On 17 April, an opinion poll on the three grounds for abortion was published. 65% supported allowing abortion if there is a risk to the life or health of the woman; 52% supported if the pregnancy was a result of rape; and 69% supported if the fetus had no possibility of life.

On 25 April, during a sit-in in front of the National Congress, groups opposed to the rights of women threw eggs and water at demonstrators and used knives to slash their banners. Radio America and Maya TV are examples of news media who carried interviews.

On 26 April, Vivian Rivera, President of the Association of Gynaecologists and Obstetricians, said: “Unfortunately, the churches in this country carry more weight than the scientific community.” Also on 26 April, Julieta Castellanos, Rector of the Autonomous University of Honduras said: “I believe that the State must listen to the mothers, must listen to the groups that protect women, and for this to stop being a subject addressed only by men in the Congress.”

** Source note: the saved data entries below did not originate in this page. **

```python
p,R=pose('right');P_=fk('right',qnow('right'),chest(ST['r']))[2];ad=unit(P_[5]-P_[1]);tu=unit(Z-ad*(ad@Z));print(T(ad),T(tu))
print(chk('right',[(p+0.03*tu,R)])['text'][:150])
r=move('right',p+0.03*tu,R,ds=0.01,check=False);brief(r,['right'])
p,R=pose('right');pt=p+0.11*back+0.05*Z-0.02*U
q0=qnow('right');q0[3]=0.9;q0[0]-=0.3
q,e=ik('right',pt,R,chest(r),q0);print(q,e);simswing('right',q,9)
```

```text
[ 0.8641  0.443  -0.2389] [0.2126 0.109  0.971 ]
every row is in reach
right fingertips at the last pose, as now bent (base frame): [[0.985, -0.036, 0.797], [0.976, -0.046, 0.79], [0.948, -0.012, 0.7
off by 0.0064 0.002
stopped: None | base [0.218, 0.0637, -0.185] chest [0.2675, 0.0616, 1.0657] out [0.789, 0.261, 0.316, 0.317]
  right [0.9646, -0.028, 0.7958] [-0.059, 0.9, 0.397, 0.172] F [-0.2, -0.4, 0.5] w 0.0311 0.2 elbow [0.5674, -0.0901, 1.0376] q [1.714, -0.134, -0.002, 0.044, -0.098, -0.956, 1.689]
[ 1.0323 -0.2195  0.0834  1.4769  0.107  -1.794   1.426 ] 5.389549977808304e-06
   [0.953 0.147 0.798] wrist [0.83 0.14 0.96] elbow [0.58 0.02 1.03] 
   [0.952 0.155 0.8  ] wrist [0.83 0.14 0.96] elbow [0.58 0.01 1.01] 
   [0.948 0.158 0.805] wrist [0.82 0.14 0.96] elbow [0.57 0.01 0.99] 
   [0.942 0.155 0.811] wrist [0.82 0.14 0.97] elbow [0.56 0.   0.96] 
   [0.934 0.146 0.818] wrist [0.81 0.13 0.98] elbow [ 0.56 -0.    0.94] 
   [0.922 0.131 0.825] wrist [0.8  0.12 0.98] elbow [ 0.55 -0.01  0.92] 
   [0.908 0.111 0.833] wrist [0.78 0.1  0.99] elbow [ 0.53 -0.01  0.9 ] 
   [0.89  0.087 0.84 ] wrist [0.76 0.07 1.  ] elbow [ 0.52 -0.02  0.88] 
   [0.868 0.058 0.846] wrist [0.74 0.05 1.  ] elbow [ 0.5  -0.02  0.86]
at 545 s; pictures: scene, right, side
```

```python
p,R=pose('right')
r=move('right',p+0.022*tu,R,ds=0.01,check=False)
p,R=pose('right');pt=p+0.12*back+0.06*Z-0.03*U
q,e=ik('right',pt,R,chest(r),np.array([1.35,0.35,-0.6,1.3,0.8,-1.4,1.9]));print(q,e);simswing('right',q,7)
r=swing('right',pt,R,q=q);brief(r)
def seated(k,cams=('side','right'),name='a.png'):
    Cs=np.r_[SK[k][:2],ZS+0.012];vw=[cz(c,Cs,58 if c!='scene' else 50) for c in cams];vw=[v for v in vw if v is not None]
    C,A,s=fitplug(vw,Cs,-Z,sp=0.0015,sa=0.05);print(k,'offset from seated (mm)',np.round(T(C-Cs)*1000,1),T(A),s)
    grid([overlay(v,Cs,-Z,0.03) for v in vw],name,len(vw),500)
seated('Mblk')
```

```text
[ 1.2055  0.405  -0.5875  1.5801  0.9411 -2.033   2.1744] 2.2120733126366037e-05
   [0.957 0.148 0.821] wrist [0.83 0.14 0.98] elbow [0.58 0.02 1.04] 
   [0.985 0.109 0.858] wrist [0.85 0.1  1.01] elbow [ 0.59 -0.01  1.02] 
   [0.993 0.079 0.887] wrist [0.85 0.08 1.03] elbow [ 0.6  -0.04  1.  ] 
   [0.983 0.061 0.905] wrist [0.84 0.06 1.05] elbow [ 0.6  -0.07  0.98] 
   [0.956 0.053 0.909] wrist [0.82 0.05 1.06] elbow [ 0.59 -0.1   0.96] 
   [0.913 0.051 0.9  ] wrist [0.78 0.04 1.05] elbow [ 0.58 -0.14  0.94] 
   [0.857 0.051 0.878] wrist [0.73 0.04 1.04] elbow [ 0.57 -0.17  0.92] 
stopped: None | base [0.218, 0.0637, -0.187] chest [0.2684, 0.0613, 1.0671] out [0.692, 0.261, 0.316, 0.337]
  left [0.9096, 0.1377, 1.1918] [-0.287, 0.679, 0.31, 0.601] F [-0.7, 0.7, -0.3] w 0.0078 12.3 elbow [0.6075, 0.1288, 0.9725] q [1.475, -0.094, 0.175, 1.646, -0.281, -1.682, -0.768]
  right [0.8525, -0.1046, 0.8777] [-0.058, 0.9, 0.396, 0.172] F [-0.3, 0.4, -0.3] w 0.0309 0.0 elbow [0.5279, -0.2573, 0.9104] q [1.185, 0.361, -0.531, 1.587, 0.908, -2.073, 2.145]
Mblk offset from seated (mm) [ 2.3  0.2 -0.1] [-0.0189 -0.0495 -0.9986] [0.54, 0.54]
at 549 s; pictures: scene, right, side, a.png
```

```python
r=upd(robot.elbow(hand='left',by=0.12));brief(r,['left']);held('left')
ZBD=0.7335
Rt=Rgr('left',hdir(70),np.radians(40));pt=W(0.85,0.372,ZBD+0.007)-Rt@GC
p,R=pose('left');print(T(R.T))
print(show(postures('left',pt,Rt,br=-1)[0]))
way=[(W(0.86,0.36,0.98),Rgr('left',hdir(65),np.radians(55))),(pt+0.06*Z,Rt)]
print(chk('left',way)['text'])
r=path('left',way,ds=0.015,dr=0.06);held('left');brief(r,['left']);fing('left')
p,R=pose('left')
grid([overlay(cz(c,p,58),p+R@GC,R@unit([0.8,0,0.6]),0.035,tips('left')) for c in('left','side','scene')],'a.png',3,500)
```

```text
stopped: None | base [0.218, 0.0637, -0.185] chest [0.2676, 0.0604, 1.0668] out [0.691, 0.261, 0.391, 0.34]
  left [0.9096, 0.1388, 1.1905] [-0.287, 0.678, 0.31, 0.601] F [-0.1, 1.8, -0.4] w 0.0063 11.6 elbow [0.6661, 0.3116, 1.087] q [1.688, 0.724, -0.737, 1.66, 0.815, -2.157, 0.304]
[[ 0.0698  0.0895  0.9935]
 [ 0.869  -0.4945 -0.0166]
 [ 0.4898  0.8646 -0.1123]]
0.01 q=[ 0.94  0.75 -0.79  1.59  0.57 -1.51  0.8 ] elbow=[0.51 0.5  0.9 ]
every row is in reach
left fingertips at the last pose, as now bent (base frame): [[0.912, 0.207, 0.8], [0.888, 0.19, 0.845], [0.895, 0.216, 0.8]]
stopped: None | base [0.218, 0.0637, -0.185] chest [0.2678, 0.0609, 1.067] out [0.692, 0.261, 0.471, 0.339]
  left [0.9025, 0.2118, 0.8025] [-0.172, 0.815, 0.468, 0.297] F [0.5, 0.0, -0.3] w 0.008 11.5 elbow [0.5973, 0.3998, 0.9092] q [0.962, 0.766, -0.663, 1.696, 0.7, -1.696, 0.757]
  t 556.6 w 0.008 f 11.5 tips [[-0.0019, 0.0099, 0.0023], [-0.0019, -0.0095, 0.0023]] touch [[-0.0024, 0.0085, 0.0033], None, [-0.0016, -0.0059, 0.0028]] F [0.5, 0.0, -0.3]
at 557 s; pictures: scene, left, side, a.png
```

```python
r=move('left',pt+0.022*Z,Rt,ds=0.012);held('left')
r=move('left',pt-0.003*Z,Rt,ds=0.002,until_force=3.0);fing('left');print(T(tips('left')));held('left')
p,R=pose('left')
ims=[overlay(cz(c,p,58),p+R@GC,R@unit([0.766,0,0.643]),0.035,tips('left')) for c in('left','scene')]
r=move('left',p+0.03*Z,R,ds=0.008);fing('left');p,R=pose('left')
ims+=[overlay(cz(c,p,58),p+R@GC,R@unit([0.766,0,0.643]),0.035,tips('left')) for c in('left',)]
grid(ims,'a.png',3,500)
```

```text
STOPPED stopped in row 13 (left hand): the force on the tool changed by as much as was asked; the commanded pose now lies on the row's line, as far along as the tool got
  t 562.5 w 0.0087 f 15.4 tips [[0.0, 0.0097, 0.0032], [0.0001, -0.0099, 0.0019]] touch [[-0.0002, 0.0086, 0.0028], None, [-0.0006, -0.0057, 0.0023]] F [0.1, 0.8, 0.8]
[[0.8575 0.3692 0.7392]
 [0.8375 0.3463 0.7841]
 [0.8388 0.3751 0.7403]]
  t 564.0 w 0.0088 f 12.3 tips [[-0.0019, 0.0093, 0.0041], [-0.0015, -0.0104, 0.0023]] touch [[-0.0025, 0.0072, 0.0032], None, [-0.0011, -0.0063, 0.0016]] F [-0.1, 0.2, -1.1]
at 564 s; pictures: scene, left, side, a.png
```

On 4 May, 18 members of the European Parliament wrote to the President of the National Congress and the President and Members of the Commission, urging them to include the three grounds for abortion in the revised Code. In response to the violence at the sit-in, the group Ecumenicas por el Derecho a Decidir (Ecumenical Women for the Right to Decide) held a press conference calling on Christian men and women not to fill their hearts with the discourse of hatred. The Central American and Mexico Youth Fund also sent flowers to Somos Muchas in support of their hard work.

However, on 4 May, the special Commission declined to recommend any revision to the text on abortion.

Solidaridad con Somos Muchas! La lucha continua!!